I have tried to wind up about three times now. In summary, we are retaining the proposals under the tenant energy efficiency regulations, but we are introducing them with regulatory certainty. We must therefore give landlords longer to prepare; hence the date change to no later than 1 April 2016. Bringing in regulatory certainty moves the agenda on and gives the Bill much more force than it had even at Second Reading or in the other place. I hope that my hon. Friend the Member for Wells will not press her amendment.
On a point of order, Mr Crausby, I wanted to comment and ask the Minister to clarify something. Clause 43 is about the power to make tenants’ energy efficiency improvements and the regulations that relate to that. Will the Minister please clarify whether others can make a request to a landlord on behalf of a tenant? The Minister will be aware that I have raised that point in connection with university students and others, including those who live in areas of deprivation. My concern is that it may not always be appropriate for tenants, or they may not have the ability, for whatever reason, to raise such issues themselves. It is important that there should be some ability for others—a university residence officer, a citizens advice bureau, possibly a local authority or anybody else—to be able to make the request for energy efficiency improvements with a tenant’s permission.

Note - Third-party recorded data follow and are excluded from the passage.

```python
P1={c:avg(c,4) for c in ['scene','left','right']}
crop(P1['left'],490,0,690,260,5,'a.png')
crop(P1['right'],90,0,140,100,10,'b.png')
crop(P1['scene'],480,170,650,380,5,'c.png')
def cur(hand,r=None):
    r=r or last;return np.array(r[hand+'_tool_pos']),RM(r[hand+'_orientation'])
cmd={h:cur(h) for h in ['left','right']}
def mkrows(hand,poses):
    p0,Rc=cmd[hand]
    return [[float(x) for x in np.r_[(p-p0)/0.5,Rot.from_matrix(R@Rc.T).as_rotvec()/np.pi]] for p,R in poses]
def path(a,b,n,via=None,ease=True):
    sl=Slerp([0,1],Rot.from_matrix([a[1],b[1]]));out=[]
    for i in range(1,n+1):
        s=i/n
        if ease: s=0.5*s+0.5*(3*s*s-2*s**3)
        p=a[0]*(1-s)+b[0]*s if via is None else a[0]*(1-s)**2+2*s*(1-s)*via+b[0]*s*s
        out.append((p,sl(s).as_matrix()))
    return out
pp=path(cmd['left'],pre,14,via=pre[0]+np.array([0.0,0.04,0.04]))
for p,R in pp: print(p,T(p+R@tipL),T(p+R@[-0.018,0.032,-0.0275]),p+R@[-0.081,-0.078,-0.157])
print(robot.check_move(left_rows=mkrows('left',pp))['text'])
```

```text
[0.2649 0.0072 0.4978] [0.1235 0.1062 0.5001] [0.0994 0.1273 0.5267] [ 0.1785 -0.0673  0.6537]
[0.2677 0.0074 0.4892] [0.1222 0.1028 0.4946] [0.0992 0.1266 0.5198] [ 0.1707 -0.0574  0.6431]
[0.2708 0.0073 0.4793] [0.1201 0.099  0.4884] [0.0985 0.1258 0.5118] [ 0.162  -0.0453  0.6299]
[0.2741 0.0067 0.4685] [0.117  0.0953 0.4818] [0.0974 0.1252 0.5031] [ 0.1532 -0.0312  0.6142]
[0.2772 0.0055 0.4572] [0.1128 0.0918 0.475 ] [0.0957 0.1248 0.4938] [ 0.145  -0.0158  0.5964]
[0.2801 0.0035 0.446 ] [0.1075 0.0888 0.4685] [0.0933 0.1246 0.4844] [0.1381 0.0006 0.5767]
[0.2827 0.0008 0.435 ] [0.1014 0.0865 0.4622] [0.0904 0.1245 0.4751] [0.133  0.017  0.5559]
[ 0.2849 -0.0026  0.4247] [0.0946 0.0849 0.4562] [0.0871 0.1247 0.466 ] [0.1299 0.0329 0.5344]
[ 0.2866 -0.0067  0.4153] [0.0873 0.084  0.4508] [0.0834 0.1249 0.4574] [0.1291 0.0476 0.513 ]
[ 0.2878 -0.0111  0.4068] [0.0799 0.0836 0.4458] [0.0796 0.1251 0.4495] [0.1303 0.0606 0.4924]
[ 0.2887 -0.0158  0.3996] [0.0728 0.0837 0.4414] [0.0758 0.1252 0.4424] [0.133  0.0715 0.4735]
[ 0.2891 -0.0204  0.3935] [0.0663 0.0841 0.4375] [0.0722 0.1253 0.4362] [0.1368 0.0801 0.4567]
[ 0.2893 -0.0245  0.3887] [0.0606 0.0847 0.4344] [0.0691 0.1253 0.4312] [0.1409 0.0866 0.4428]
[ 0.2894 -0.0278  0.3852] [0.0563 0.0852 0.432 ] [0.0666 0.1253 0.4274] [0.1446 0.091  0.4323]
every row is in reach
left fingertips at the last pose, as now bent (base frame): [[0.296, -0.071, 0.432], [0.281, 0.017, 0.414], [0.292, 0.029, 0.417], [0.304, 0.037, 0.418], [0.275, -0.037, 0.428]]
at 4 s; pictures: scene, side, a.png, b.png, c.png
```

That is an important point and I am happy to be able to satisfy my hon. Friend. It is the intention of the Bill to enable third parties, with the permission of tenants, to request green deal assessments. Obviously, any green deal package of measures will have to meet with the agreement of the tenant or tenants in question. We can certainly envisage situations, such as those that she suggested, in which third parties act in the interests of a wider group individuals, such as university students.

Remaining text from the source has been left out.